Lorentzian polynomials and matroids over triangular hyperfields 1: Topological aspects

Abstract

Lorentzian polynomials serve as a bridge between continuous and discrete convexity, connecting analysis and combinatorics. In this article, we study the topology of the space PLJ of Lorentzian polynomials on J modulo R>0, which is nonempty if and only if J is the set of bases of a polymatroid. We prove that PLJ is a manifold with boundary of dimension equal to the Tutte rank of J, and more precisely, that it is homeomorphic to a closed Euclidean ball with the Dressian of J removed from its boundary. Furthermore, we show that PLJ is homeomorphic to the thin Schubert cell GrJ(Tq) of J over the triangular hyperfield Tq, introduced by Viro in the context of tropical geometry and Maslov dequantization, for any q>0. This identification enables us to apply the representation theory of polymatroids developed in a companion paper, as well as earlier work by the first and fourth authors on foundations of matroids, to give a simple explicit description of PLJ up to homeomorphism in several key cases.
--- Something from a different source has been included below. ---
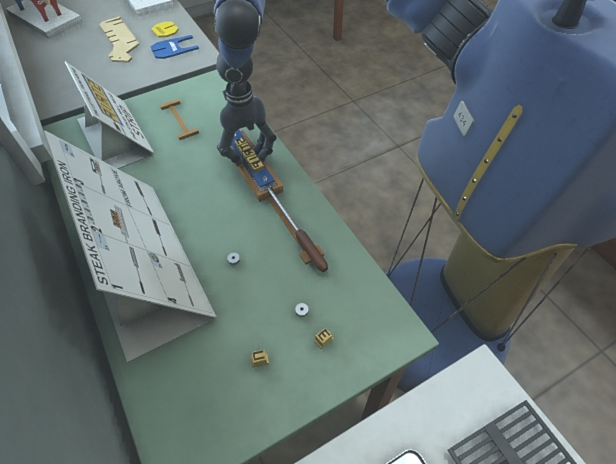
Our results show that PLJ always admits a compactification homeomorphic to a closed Euclidean ball. They can also be used to answer a question of Br\"and\'en in the negative by showing that the closure of PLJ within the space of all polynomials modulo R>0 is not homeomorphic to a closed Euclidean ball in general. In addition, we introduce the Hausdorff compactification of the space of rescaling classes of Lorentzian polynomials and show that the Chow quotient of a complex Grassmannian maps naturally to this compactification. This provides a geometric framework that connects the asymptotic structure of the space of Lorentzian polynomials with classical constructions in algebraic geometry.